Photo by Kai Bienert
Composer Bernhard Lang throws Schubert for a loop in this month’s MaerzMusik festival at the Haus der Berliner Festspiele Mar 11-19.
Using classical instruments and all kinds of electronic gadgets, Lang has long experimented with repetitive patterns, most prominently in his Monadology series of meta-compositions which recycle and remix original scores from music history. As part of MaerzMusik, Lang will perform his 32nd Monadology, The Cold Trip, a rendition of Franz Schubert’s song cycle Winterreise (Winter Journey). Prior to his concert on March 13, we spoke to the composer about his fascination with loops.
How does Winterreise behave in a loop?
Very well. For one thing, loops were already inherent in Schubert’s characteristic and innovative piano accompaniment technique. The rhythmic components of his piano patterns are sometimes even compared to minimal music. Also the circularity of his harmonics, always returning to the starting point, but then breaking out of this circle to cause confusion. Basically, he’s behaving cyclically; not linear like Beethoven.
Doesn't a loop imply an endless winter? How horrible.
Whether you ever arrive on the Winterreise is a question of interpretation. If you look at the conditions under which Schubert created the Winterreise – and according to himself – it’s a journey towards death. In that sense, the finality is present, but the journey’s destinations are brought up in the middle already. It’s more of a winter maze, and it wouldn't be as exciting if it had been composed linearly. It'd be like following the 24 stations of the cross and going home satisfied after Jesus's crucifixion at number 24.

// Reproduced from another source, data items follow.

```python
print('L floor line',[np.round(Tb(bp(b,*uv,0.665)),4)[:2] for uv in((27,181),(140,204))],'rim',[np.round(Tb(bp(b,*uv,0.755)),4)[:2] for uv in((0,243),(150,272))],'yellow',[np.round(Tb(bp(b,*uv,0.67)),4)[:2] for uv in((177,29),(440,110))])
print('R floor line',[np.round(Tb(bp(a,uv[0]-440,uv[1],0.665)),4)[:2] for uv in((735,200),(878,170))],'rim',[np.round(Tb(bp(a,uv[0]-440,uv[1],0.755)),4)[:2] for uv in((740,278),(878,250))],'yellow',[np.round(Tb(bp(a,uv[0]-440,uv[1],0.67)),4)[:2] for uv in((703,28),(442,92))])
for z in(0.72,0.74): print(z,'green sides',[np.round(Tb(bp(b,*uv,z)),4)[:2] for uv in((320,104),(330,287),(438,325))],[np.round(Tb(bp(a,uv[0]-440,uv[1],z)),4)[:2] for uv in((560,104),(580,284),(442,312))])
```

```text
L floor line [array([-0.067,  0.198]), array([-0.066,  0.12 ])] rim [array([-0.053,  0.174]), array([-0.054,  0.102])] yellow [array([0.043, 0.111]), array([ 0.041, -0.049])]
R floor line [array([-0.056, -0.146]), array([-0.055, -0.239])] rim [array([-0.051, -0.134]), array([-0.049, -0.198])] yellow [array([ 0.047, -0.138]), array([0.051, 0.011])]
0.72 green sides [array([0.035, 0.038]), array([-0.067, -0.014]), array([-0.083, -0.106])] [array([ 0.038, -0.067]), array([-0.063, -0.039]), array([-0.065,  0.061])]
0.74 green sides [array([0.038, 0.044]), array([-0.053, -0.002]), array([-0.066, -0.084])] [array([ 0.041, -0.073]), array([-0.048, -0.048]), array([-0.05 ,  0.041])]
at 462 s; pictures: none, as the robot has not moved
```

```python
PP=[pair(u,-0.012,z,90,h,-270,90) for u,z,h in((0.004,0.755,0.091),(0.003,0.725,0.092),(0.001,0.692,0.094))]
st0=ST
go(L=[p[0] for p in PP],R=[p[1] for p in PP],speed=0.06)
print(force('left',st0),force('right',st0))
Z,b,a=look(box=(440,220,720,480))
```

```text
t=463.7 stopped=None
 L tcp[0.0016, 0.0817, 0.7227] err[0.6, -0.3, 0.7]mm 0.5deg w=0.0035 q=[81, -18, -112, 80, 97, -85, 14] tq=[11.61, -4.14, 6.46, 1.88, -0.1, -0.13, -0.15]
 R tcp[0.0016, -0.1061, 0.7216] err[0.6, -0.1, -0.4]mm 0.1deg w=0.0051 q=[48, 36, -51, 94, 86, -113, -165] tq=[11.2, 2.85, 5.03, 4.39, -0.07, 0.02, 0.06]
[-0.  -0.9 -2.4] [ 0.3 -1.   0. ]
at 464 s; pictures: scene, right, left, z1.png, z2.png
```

Does repetition help in understanding and finding structure?
All one-dimensional interpretations of repetitive structures surely miss the mark – like the old Adorno ones, which really are denunciating and polemic. In Difference and Repetition, Deleuze wonderfully describes how walking on this terrain is very complex. It transitions from tranquilising to terrorising, from enlightening to encrypting. People get in a trance praying the rosary or listening to techno music, but if you tell your girlfriend “I love you” 200 times, she won’t be happy about it after a while. These are different situations.
Your Monadology series is reminiscent of Burroughs' cut-up technique.
He was sort of a father figure. I read the first Burroughs texts in the mid-1970s, including his theoretical writings on ‘cut-up’ and ‘fold-in’, where he says that the repetition of sound material via loops changes reality. He surely was the initial spark for all these techniques; the idea of never leaving any kind of given material intact. It's also part of destructivism, which creates new contexts out of destruction. My work is a critical reaction to the claim of original music creation, this dreadful repetitive culture which we are in right now, this recycling of the dead. What classical music has come up with since the end of the Second World War... it fuels destructive impulses in me. To solve this in a composition is a way of creating something positive from destruction – hopefully.
Can you relate to current club music?
There’s an interesting club scene in Vienna, and I check out concerts on a regular basis. I’m mostly drawn to the weird ones, which we have plenty of. I try to see turntable artists whenever I can, because they work with the music archive as well. All these techniques, looping and scratching, I adopted from them. It’s still a great source of inspiration. I remember when I listened to experimental techno bands with extremely exciting arrangements in the 1990s. You could have turned their music into written compositions. Back then it was also just the niche that interested me – the subculture within the subculture...
THE COLD TRIP PTS. 1 AND 2 March 13, 21:00 | Haus der Berliner Festspiele, Schaperstr. 24, Wilmersdorf, U-Bhf Spichernstr.